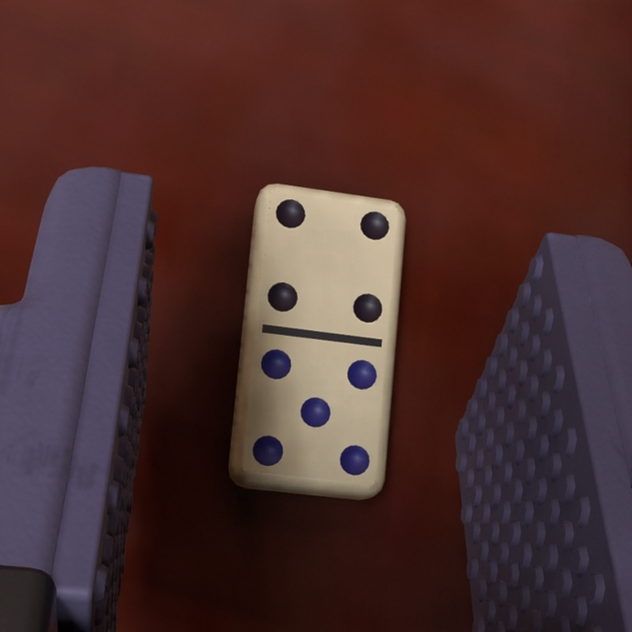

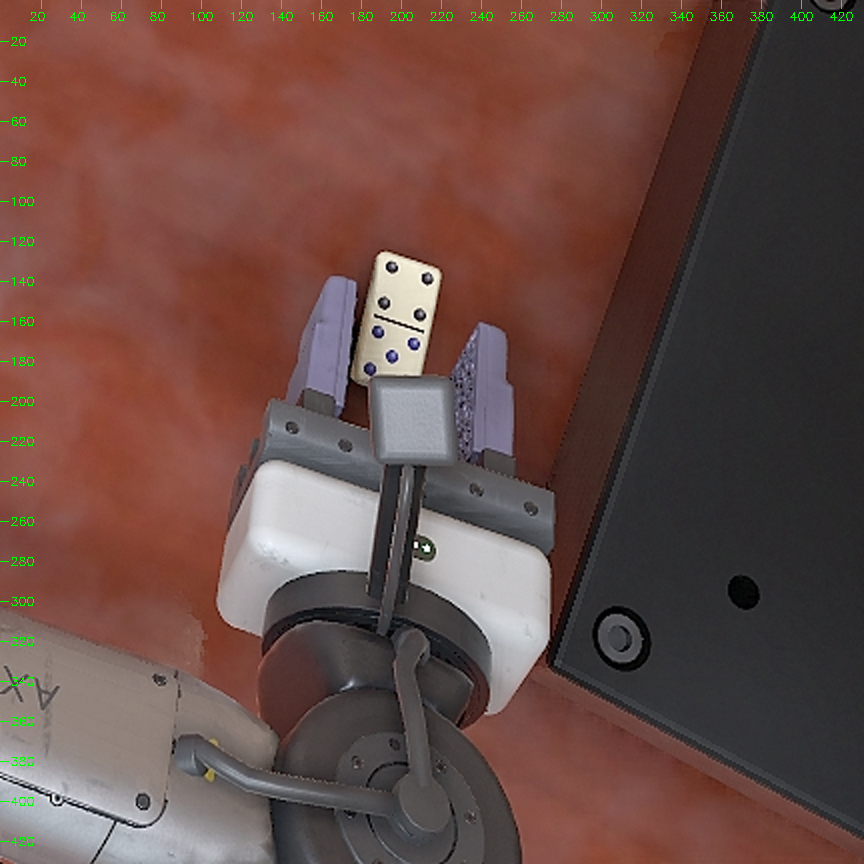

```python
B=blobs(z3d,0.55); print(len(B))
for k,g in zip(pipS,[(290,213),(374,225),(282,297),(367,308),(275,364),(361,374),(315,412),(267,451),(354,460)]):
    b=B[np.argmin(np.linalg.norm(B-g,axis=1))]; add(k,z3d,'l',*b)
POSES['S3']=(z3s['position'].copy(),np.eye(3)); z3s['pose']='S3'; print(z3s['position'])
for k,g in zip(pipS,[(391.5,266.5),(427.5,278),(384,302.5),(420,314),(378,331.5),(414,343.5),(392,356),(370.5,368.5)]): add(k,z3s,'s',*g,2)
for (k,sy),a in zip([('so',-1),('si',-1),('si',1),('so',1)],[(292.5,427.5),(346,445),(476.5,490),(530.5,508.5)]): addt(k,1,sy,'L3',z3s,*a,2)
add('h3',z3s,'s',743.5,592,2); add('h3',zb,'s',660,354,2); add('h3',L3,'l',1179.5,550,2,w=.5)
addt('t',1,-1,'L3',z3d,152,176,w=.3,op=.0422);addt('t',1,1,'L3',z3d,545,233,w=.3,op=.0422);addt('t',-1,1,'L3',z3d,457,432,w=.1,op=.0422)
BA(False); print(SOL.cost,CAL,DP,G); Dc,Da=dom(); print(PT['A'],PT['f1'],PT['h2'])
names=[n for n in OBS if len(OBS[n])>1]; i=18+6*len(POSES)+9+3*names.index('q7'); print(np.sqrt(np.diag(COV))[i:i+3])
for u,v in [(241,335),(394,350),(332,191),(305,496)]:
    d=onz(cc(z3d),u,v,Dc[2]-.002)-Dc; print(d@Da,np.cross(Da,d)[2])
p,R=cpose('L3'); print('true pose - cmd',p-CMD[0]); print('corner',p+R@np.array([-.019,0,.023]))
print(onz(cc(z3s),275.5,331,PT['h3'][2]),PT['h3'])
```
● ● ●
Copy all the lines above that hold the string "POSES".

POSES['S3']=(z3s['position'].copy(),np.eye(3)); z3s['pose']='S3'; print(z3s['position'])
names=[n for n in OBS if len(OBS[n])>1]; i=18+6*len(POSES)+9+3*names.index('q7'); print(np.sqrt(np.diag(COV))[i:i+3])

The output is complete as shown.